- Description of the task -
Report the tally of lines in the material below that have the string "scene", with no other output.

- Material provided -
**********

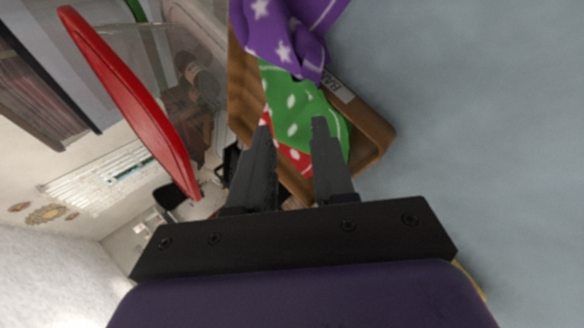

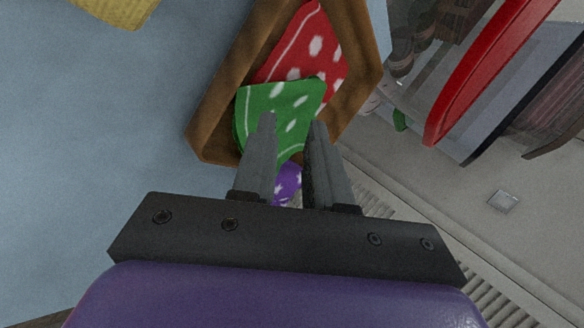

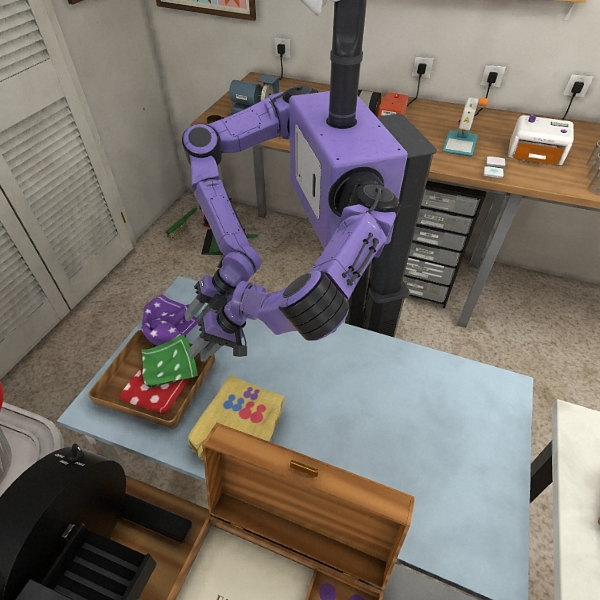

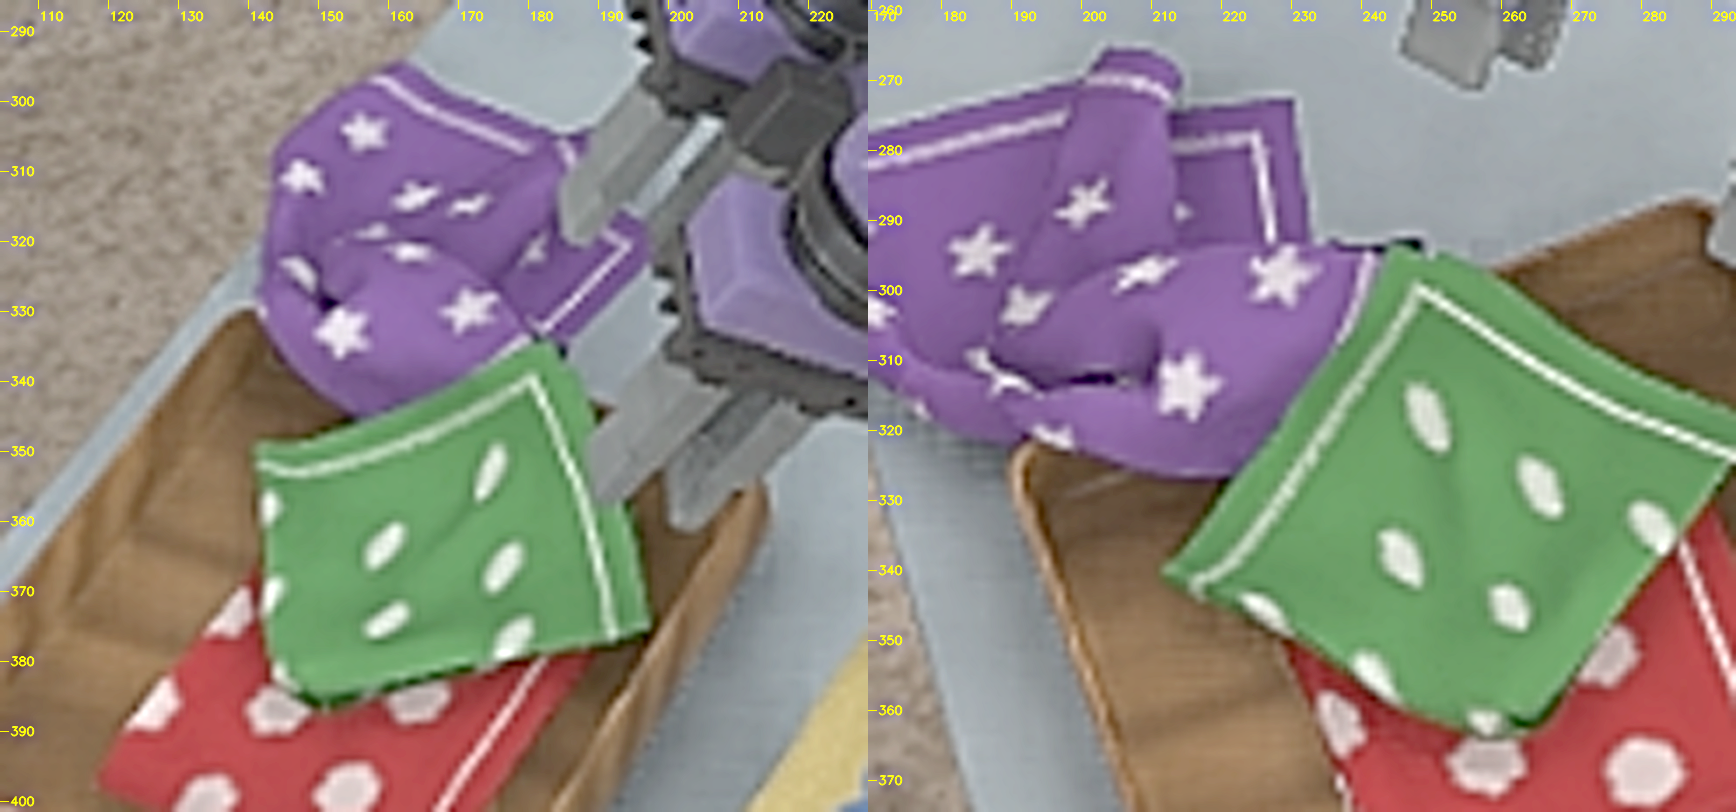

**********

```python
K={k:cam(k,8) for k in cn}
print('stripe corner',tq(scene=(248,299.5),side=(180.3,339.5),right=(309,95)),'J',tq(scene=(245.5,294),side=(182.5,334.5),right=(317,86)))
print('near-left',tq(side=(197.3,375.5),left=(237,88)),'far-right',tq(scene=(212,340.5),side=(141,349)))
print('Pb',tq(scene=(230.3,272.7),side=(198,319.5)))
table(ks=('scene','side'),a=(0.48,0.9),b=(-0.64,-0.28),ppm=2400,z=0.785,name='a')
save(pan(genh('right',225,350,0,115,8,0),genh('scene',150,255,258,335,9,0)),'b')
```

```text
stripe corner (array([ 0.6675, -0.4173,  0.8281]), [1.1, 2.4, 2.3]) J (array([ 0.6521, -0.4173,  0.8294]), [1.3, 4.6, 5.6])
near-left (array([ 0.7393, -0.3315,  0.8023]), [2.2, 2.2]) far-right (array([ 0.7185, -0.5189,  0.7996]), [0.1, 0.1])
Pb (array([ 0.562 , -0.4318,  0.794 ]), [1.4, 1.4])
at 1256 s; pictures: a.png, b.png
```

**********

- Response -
5